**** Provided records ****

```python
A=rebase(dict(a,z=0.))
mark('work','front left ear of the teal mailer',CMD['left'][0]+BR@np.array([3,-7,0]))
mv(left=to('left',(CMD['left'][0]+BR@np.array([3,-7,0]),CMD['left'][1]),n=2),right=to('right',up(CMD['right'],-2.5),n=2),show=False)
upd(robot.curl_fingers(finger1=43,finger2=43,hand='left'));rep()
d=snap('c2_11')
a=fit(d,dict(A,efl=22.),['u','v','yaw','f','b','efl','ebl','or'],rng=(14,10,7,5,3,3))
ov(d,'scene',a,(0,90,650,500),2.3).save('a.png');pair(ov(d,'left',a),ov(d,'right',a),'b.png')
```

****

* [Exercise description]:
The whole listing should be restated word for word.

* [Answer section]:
```python
A=rebase(dict(a,z=0.))
mark('work','front left ear of the teal mailer',CMD['left'][0]+BR@np.array([3,-7,0]))
mv(left=to('left',(CMD['left'][0]+BR@np.array([3,-7,0]),CMD['left'][1]),n=2),right=to('right',up(CMD['right'],-2.5),n=2),show=False)
upd(robot.curl_fingers(finger1=43,finger2=43,hand='left'));rep()
d=snap('c2_11')
a=fit(d,dict(A,efl=22.),['u','v','yaw','f','b','efl','ebl','or'],rng=(14,10,7,5,3,3))
ov(d,'scene',a,(0,90,650,500),2.3).save('a.png');pair(ov(d,'left',a),ov(d,'right',a),'b.png')
```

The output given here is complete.